As a real estate agent, I’ve been lucky the last couple of years with the conditions of the market. We are seeing historically low interest rates making it easy for people to buy homes and we are also experiencing over all economic confidence which helps keep home prices healthy. People are always asking if it’s a buyer’s market or a seller’s market. These are the answers you would typically get if you were to ask an agent that question no matter what the market: if you’re a buyer, it’s a buyer’s market; if you’re a seller, it’s a seller’s market. It’s because agents want to sell houses in any kind of market, plain and simple.


I’m going to be as honest as I can- it’s how I choose to run my business. I’ve been successful because I operate on trust and genuinely care about my clients- ask anyone I’ve worked with in the past (or check out my Zillow reviews). It's how I build lasting relationships. My business is about longevity. I don’t want you to buy and sell one house with me- I want you to buy and sell all of your houses with me. Your starter home, your dream home, your vacation home, and your retirement home.
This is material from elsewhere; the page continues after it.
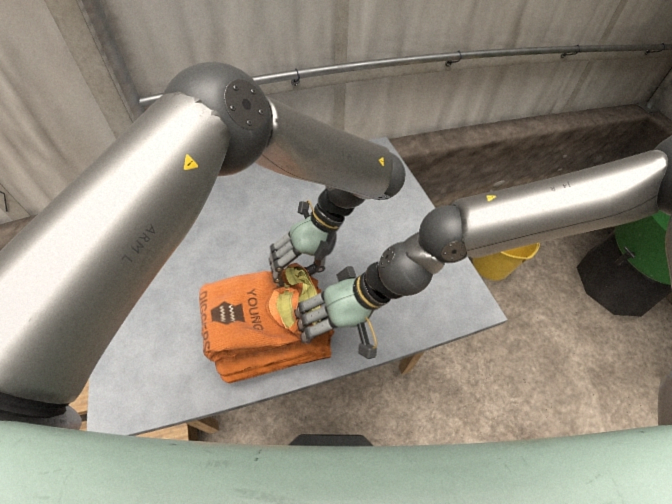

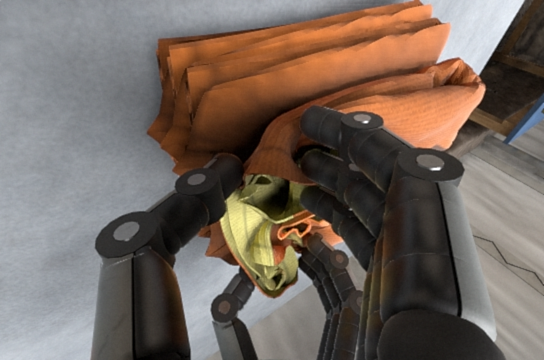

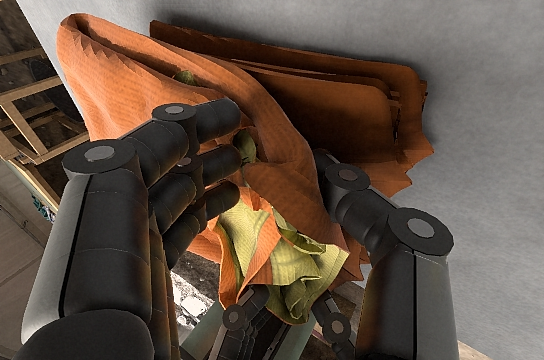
So let’s talk about today’s market- January 2020 in the harsh light of honesty (and my opinion of course). If I were to lean one way or the other, I would say it’s a seller’s market. But let’s be clear- you’re not going to get tens of thousands of dollars above market value. If you price your house right, you’re going to get fair market value but the key point is you will get it quickly. There isn’t a ton of inventory yet (most sellers are waiting until springtime) so you don’t have a lot of competition. And if someone is shopping right now, it means they want or need to buy right now. They aren’t waiting for beautiful spring shopping weather and they aren’t waiting for school to be out. So take advantage of eager shoppers and low inventory while you can.


My advice to buyers in January- be realistic. Unless a house has been on the market since September, low ball offers would only work in rare circumstance. So put your best foot forward and always consider all aspects of your offer. Strong financing and quick closes go a long way in setting your offer apart from the rest. If you follow that train of thought, you can still get a fair deal without overpaying.


One caveat to this advice: I am talking in terms of the traditional home market and the traditional shopper. This does not apply to investors, foreclosures, short sales, etc. That’s a topic for another blog post…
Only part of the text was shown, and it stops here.